This is where language understanding comes in, using AI models to interpret text and return the details that are needed, for example being able to take both "Set a 3 minute timer" and "Set a timer for 3 minutes", and understand that a timer is required for 3 minutes.
In this lesson you will learn about language understanding models, how to create them, train them, and use them from your code.
In this lesson we'll cover:
- Language understanding
- Create a language understanding model
- Intents and entities
- Use the language understanding model
Language understanding
Humans have used language to communicate for hundreds of thousands of years. We communicate with words, sounds, or actions and understand what is said, both the meaning of the words, sounds or actions, but also their context. We understand sincerity and sarcasm, allowing the same words to mean different things depending on the tone of our voice.
✅ Think about some of the conversations you have had recently. How much of the conversation would be hard for a computer to understand because it needs context?
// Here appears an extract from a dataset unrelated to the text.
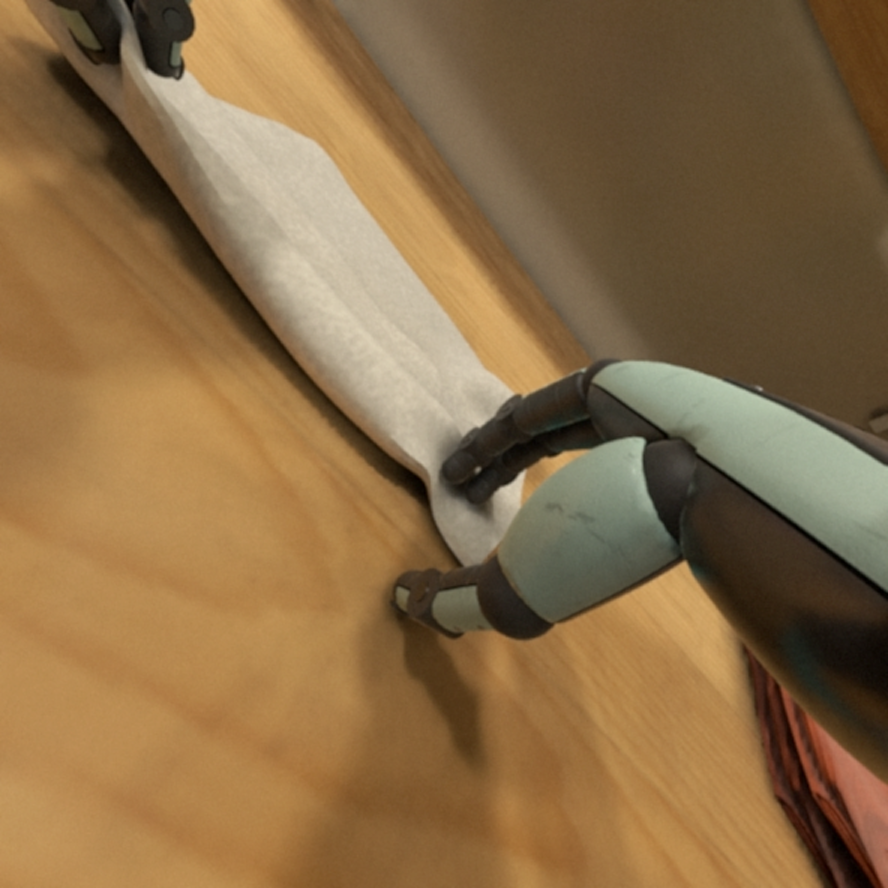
Language understanding, also called natural-language understanding is part of a field of artificial intelligence called natural-language processing (or NLP), and deals with reading comprehension, trying to understand the details of words or sentences. If you use a voice assistant such as Alexa or Siri, you have used language understanding services. These are the behind-the-scenes AI services that convert "Alexa, play the latest album by Taylor Swift" into my daughter dancing around the living room to her favorite tunes.
💁 Computers, despite all their advances, still have a long way to go to truly understand text. When we refer to language understanding with computers, we don't mean anything anywhere near as advanced as human communication, instead we mean taking some words and extracting key details.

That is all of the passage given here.